Le
Nouveau,
roman, éditions Gallimard
LE NOUVEAU ET L'INFINI
“Les
hommes pérorent, les femmes radotent, l’argent circule.”
Ainsi
va le monde. Ainsi le résume Philippe Sollers. Non plus du bruit et de la
fureur mais du vacarme et de la répétition.
Ritournelle
et routine, le monde tourne en rond dans une danse au-dessus du volcan toujours
plus effrénée. La jeunesse a beau crier “moins de
banques, plus de banquise”, les gilets jaunes continuer à brûler sur leur passage
tout signe de richesse ostentatoire, le monde bouge peu et le temps n’est pas
encore sorti de ses gonds.
André
Breton l’écrivait en 1922 “’est à croire qu’une coalition est toujours prête à
se former pour qu’il ne se passe rien”. Presque cent ans plus tard, la
coalition semble toujours aussi efficace.
Pour
faire tomber la coalition, rien de mieux que les écrivains.
Qu’est-ce
qu’un écrivain ? Un travailleur de la langue qui perturbe joyeusement l’ordre
ordinaire des jours. “Les jours se mêlent dans un ordre plus audacieux” dit
l’exergue de Hölderlin choisie par Sollers pour son dernier livre.
L’écrivain
est un contemporain absolu, un homme qui écrit avec ses oreilles, un corps qui
vit au paradis, vertige calme et léger au cœur du temps, donc affranchi de sa
loi, rajeunissant en vieillissant.
“Paradis
veut dire : transmutation immédiate du négatif en positif. Le doute devient
certitude, la fatigue repos, la terreur harmonie, l’horreur bonheur, l’angoisse
sérénité, la laideur beauté, la dispersion concentration le bavardage silence,
la torpeur éveil, la société tout entière une plage.”
L’écrivain
est le seul contemporain absolu, il vit en compagnie de ceux qui seront
toujours nouveaux, Saint-Simon, Rimbaud, Proust Dante, Homère, Shakespeare,
Joyce, Kafka, Montaigne. Il a aussi le privilège de voir simultanément les
vivants et les morts, les vivants dans les morts ou les morts dans les vivants,
par sédimentation ou surimpression. Il sait la contiguïté entre les lieux et la
continuité entre les êtres.
Un
classique c’est une œuvre qui n’a pas jamais fini de dire ce qu’elle a à dire
pensait Italo Calvino. Tout classique est une ressource inépuisable, une
énergie renouvelable à l’infini. Encore faut-il un corps et un esprit
suffisamment affûtés et aguerris pour aller y puiser ce qui est à jamais
nouveau : toute l’éducation vise à cela. “C’est justement pour préserver ce qui
est nouveau et révolutionnaire dans chaque enfant que l’éducation doit être
conservatrice ; elle doit protéger cette nouveauté et l’introduire comme un
ferment dans un monde déjà vieux” notait Arendt dans ‘La crise de l’éducation’.
Ce
qui est nouveau, ce n’est pas l’innovant, petit dieu tyrannique de notre époque
et son exclusif dispensateur de salut. S’adapter et innover comme seul impératif
catégorique ! Le supplice est assuré, la réussite aléatoire.
Le
neuf passe vite, l’innovant ne sait pas où il va, seul le nouveau résiste et
résiste parce qu’il échappe.
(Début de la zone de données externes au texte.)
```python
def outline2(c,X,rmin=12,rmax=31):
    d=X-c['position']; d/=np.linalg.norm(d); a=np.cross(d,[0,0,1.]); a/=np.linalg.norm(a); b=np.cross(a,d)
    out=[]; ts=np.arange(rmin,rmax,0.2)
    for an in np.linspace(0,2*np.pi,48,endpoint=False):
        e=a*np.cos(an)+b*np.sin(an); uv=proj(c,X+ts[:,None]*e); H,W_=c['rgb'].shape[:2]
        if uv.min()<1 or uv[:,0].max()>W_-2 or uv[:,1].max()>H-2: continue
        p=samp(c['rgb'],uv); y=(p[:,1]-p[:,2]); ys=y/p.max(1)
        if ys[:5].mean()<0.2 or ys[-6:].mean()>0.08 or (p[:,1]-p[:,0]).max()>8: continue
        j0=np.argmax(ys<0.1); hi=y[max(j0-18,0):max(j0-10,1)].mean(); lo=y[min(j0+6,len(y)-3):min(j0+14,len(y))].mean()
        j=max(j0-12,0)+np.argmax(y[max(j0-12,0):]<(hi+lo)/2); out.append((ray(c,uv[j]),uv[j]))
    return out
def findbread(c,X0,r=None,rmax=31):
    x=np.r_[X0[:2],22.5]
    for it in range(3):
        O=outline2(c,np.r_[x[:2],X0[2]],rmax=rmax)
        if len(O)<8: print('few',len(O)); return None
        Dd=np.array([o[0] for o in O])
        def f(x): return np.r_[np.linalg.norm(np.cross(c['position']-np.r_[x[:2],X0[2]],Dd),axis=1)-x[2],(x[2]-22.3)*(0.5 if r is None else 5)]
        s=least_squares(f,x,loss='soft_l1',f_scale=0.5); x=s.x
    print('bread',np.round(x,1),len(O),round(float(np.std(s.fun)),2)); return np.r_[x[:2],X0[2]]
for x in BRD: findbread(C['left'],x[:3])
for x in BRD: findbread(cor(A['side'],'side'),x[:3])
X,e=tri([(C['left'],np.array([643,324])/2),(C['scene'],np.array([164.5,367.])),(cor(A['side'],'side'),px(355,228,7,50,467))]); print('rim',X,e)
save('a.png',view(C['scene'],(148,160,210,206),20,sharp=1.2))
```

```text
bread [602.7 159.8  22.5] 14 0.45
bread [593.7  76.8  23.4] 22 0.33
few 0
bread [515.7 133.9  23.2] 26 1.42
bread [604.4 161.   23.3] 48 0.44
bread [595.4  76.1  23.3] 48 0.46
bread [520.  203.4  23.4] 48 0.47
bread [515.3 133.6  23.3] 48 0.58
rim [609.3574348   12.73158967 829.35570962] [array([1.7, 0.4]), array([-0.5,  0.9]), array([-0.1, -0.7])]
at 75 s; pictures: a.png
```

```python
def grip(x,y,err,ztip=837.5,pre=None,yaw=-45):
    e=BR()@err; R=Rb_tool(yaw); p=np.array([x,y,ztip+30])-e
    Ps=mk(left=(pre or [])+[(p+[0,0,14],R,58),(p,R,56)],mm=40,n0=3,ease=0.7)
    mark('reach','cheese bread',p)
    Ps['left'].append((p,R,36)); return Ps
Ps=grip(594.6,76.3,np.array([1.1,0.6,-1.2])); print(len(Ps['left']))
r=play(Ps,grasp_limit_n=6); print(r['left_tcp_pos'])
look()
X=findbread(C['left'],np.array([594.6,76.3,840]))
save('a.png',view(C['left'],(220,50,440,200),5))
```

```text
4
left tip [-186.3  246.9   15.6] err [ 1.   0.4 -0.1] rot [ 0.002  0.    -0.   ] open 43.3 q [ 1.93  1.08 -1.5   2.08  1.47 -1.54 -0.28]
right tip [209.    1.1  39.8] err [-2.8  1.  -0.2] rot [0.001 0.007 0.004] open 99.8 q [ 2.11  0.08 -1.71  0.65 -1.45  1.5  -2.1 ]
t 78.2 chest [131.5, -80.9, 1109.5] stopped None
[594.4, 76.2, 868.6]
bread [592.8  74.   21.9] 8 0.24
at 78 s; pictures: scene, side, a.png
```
Le neuf est déjà un vieillard, l’innovant une oie
sans tête engraissée par la frénésie du capital et de la publicité, seul le
nouveau insiste, persiste. Le Nouveau comme le nom du bateau du
grand-père Louis, comme le théâtre sans salle ni acteurs ni public que Sollers
décide de fonder pour que “tout s’y déroule en silence, à l’écoute de la
percussion des mots”.
Car
le nouveau fuit les fans et les touristes. Il aime les chasseurs solitaires et
les navigateurs qui ont vu “des archipels sidéraux et des îles dont les cieux
délirants sont ouverts au vogueur”.
Comme
l’oracle qui se contente de faire signe sans rien dire ni montrer, le nouveau
est ce dieu furtif qui demande une patience insouciante pour l’approcher.
Une
patience insouciante ? Mais c’est une contradiction dans les termes Madame ! Et
pourtant il faut l’inventer cette patience qui ne se soucie pas ce qui va
arriver, qui ne force pas ce qu’elle attend, qui accepte d’attendre pour rien,
une patience sans inquiétude, débarrassée du sérieux et la gravité qui
assombrissent habituellement le visage des patients, une patience légère. Celle
de la littérature. Attendre pour rien, sans doute la seule façon de faire
arriver le miracle : le nouveau !
“Le
dieu extrême ne recommande rien sauf l’attente.” Non pas une attente
messianique ou rédemptrice, fruit de l’angoisse stérile et de l’espérance
vaine, mais une attente sans objet qui serait attentive enfin au moindre signe,
un geste, un sourire, une mouette qui fond sur vous, un souffle muet, un mot
qui percute.
“Les
mouettes du matin enveloppent le ciel, celles du soir font vibrer la mer.” ‘Veni, vidi, scripsi.’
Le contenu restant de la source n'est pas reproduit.